MACD & KDJ Indicators
The MACD histogram shows diminishing bearish momentum, with the signal line nearing a bullish crossover. This follows an August bearish divergence where price peaked while MACD trended lower. Meanwhile, the KDJ oscillator rebounded sharply from oversold territory (K: <20 on September 5) to current neutral readings (K: ~45, D: ~40), reflecting short-term recovery potential. However, both indicators lack decisive bullish confirmation; MACD remains below its centerline, and KDJ’s recovery lacks volume validation.
Bollinger Bands
Volatility expanded dramatically during the September 5 sell-off, widening the bands to a 6-week high. Recent contraction toward the $184–$190 range signals stabilization. Price currently hugs the mid-Band ($186 estimate), indicating neutral momentum. A sustained break above the 20-day MA (mid-Band) could see resistance at the upper Band ($198), while failure risks retesting the lower Band ($173) should volatility resurge.
Volume-Price Relationship
Volume patterns highlight sustainability concerns. The recovery from the September 5 low ($178.43) occurred on below-average volume (4.2M shares vs. prior 5.2M), suggesting weak conviction. Notably, the August peak ($216.85) coincided with elevated volume (8.9M shares), confirming distribution. Recent sideways action lacks volume accumulation, increasing vulnerability to breakdowns if key support fails. Volume divergence remains a key bearish warning.
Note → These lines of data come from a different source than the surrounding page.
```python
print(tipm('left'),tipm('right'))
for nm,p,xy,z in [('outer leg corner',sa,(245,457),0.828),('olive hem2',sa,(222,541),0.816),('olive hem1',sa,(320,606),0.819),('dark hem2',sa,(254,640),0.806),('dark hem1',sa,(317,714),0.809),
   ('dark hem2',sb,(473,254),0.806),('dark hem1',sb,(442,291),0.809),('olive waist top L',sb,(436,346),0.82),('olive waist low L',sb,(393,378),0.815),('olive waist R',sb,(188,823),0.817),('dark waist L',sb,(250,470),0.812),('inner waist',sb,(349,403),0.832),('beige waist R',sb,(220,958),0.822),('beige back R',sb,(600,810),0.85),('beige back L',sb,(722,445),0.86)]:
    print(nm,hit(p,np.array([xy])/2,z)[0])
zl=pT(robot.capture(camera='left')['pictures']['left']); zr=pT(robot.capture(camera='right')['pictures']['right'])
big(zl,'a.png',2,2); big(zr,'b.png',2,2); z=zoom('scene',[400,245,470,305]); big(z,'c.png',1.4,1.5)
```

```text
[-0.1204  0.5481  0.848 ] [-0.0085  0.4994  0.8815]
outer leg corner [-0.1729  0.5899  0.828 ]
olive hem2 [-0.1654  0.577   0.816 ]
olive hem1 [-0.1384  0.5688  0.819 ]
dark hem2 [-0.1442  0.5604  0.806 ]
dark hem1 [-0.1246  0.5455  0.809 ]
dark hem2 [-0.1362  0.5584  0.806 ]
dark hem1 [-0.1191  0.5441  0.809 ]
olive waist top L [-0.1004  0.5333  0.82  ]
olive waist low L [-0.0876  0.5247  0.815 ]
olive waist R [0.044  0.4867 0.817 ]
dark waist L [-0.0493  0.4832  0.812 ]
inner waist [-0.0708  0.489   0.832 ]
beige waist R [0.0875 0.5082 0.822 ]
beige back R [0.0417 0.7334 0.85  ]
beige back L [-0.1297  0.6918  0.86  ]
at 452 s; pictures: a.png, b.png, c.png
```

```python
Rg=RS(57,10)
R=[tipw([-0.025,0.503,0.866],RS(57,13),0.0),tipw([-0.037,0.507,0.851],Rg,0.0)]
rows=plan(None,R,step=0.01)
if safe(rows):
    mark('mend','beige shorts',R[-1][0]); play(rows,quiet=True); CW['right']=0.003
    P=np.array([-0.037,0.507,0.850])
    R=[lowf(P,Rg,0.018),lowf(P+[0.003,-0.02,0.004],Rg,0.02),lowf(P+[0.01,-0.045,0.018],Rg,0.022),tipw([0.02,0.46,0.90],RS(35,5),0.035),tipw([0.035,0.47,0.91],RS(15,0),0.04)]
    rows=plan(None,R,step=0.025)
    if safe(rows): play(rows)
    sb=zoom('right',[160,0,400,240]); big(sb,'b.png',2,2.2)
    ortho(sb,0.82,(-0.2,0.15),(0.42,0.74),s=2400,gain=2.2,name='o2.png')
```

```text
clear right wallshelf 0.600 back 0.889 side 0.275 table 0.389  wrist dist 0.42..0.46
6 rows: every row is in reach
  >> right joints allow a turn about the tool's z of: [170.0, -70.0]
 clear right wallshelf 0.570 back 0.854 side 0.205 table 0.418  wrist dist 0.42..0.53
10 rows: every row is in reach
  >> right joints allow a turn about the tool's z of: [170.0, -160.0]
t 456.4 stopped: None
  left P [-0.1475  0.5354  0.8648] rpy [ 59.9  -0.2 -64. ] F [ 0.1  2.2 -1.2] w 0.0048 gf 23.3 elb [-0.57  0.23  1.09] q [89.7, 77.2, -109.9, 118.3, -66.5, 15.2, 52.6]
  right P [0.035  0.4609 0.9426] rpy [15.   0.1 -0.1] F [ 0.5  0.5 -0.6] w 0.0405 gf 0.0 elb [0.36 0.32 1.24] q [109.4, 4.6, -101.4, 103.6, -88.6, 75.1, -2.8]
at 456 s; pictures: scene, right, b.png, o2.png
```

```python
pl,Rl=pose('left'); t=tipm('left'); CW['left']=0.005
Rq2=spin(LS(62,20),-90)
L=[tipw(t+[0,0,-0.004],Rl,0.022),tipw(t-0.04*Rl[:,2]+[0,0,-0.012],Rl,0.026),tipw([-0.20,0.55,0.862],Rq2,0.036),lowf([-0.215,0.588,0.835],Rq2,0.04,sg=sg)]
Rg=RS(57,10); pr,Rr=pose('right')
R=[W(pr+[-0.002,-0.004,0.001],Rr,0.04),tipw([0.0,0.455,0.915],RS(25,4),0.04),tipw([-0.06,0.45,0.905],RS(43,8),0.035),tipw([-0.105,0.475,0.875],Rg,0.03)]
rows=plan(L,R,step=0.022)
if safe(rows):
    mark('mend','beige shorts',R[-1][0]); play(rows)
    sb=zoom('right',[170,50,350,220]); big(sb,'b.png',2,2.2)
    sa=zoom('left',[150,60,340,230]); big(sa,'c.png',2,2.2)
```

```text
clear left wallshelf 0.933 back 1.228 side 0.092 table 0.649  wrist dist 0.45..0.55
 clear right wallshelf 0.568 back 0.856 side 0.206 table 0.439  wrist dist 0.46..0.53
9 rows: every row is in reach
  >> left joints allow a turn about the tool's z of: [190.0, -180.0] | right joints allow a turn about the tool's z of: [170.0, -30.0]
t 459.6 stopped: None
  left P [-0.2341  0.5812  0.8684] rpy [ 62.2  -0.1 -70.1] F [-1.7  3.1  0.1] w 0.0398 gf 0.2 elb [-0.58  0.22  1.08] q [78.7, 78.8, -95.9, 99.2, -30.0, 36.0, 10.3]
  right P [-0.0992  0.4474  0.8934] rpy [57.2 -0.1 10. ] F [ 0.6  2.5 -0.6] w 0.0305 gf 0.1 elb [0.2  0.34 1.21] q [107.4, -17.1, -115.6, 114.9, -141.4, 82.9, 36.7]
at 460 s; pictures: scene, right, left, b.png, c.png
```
Relative Strength Index (RSI)
The 14-day RSI (currently ~52) rebounded from oversold territory (<30 on September 5) but remains neutral. This recovery aligns with price stabilization but lacks the strength to reach overbought (>70) thresholds. The August downtrend triggered bearish divergence as RSI peaked lower while prices set new highs, a warning now partially resolved by the recent correction. Neutral RSI suggests balanced near-term momentum but warrants caution without decisive directional volume.
Fibonacci Retracement
Applying Fibonacci to the primary swing low ($79.03 on September 12, 2024) and high ($216.85 on August 5, 2025) reveals critical levels. The recent sell-off found initial support near the 23.6% retracement ($184.35), aligning with September 8’s low ($184.61). This level now serves as a pivotal floor; a breach opens risk toward the 38.2% zone ($164.20). Overhead resistance clusters at the 0% level ($190–$191), amplified by recent swing highs. A decisive break above $191.50 could reignite bullish momentum toward record highs.
Confluence & Divergence
Notable confluence exists at $184–$185, where candlestick support, the 23.6% Fibonacci level, and the 50-day MA converge. This zone must hold to prevent deeper corrections. Bearish volume divergence during August’s peak and the subsequent RSI/MACD divergences highlight sustainability risks. While momentum oscillators suggest stabilization, confirmation requires volume-backed closes above $191.43 resistance. Failure below $184 risks accelerating losses toward $165–$170.